The Variations in E minor was composed in 1861 or even earlier. It’s the work of a very accomplished boy, with a strong introduction, and a theme along the lines of bonny laddie meets bloom on the rye. It’s a compact affair, only six minutes long, and each variation has been wisely tracked by Sheva. Display is reserved for the ‘brillante’ finale. From the same period comes the John Field-like Nocturne in A. Christopher Howell is drily amusing when writing of this piece; his sternness is not entirely misplaced either. Is there a wee ghost of Believe Me If All Those Endearing Young Charms about one or two phrases, or maybe it’s coincidence. In any case it’s a nice example of some showy-offy technical writing. A much later Morris Dance, from 1899, is a piece of generic fluff.
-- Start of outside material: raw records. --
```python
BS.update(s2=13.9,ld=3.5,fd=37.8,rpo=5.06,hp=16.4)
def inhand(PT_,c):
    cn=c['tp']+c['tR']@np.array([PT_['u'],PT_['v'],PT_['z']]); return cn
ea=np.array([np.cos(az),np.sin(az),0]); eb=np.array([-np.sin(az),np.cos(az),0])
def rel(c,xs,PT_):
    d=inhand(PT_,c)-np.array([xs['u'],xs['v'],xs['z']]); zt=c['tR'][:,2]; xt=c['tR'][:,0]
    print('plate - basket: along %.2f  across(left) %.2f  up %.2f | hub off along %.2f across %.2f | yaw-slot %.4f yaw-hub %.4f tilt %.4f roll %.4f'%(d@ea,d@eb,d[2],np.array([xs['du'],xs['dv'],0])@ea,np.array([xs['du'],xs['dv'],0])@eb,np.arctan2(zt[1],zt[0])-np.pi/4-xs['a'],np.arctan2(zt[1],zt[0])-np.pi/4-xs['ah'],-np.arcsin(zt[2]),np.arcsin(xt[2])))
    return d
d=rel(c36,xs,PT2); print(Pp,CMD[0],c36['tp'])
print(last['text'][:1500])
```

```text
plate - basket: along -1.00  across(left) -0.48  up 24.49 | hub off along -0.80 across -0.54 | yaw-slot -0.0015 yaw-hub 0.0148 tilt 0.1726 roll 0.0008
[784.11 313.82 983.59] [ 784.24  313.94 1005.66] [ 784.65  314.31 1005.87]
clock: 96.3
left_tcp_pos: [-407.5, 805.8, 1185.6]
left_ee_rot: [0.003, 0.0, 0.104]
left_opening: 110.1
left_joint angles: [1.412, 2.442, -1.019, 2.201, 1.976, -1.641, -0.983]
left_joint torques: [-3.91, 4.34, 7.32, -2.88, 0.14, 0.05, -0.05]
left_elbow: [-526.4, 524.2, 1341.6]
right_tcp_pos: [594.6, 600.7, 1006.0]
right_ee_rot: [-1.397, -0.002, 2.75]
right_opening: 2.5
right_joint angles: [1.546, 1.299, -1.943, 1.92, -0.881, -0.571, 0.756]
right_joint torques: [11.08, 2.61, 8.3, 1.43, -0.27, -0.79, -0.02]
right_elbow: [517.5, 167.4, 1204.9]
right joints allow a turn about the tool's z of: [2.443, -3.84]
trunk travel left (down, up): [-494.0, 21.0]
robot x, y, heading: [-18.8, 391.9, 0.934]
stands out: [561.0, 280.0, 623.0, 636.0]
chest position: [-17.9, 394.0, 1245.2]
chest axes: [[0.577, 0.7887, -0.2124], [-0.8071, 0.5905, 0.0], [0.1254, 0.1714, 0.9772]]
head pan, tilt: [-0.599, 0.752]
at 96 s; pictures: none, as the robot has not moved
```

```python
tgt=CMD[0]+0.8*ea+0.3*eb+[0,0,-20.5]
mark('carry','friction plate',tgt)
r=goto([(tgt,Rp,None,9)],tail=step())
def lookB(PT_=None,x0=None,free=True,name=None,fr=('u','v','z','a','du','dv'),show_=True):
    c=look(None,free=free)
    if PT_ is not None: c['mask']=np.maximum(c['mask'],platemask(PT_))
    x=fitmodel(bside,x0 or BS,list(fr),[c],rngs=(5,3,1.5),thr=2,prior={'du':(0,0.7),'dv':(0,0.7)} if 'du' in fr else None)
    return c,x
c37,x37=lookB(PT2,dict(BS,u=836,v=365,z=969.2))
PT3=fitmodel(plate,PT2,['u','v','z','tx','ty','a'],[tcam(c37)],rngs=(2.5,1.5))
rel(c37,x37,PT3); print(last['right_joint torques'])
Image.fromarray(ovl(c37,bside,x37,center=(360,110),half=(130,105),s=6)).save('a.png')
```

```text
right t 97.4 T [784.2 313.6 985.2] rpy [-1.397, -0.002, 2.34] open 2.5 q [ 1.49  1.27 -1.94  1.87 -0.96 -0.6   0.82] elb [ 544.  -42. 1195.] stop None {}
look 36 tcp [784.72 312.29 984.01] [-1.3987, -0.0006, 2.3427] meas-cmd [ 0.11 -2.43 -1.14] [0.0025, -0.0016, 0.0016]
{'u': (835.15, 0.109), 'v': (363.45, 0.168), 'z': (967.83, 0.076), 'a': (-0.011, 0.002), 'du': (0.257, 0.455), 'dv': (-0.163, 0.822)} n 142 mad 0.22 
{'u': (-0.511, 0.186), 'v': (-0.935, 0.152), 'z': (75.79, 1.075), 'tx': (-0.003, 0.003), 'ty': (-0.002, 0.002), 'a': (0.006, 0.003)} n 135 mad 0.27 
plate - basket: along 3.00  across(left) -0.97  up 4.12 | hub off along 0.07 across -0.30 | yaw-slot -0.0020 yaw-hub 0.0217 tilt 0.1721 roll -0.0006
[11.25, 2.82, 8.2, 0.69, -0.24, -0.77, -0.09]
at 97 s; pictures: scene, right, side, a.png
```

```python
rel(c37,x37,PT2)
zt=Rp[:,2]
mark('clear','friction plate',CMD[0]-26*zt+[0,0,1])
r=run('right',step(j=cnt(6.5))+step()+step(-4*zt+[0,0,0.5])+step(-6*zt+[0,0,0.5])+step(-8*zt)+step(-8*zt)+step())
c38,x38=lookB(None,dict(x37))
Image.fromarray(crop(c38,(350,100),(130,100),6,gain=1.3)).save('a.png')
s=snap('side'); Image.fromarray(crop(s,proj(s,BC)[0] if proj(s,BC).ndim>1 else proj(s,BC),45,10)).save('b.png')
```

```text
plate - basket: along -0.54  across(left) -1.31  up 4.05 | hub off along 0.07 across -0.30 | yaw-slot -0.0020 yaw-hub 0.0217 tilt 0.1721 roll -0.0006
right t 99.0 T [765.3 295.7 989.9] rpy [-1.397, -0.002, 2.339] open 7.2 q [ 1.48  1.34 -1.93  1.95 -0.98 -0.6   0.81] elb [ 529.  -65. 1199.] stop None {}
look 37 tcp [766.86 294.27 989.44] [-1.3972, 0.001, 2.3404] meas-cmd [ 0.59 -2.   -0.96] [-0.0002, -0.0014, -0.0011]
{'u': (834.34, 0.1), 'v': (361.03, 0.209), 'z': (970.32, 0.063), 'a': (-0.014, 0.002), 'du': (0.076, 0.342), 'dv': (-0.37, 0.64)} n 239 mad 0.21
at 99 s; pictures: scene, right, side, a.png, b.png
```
Very different and one of Mackenzie’s most inventive and forward-looking pieces is Varying Moods, dedicated to Myra Hess. It was also his final set of piano pieces. Its opening Revery is full of ingratiating charm, and has a real complement of harmonic interest, albeit it could to advantage have been compressed. The dappled firefly quality that irradiates the Ariel study is, as Howell writes, a close cousin of Frank Bridge’s Dew Fairy. The piece that gifts its name to the title of the set is a fluent and engaging waltz whilst the finale is Grotesque Dance, which takes Mackenzie into the post-war world of rhythmic hijinks though not quite, it’s true, cubist abstraction.
Though he was now 74 Mackenzie had over a dozen more years to live. Who knows in what direction a late flowering pianistic enthusiasm might have taken him but on the basis of this last work, he would have admitted contemporary currents into his writing with wit and assurance.

As before, Howell’s booklet notes divide into biography, common to all three volumes, and notes on the music. Here he is as elegant and perceptive as he is a performer. He is a wise and true guide to a variable but valuable portfolio of works, ones that reflect the needs and utilities of the day as well as the freedoms of the musical imagination.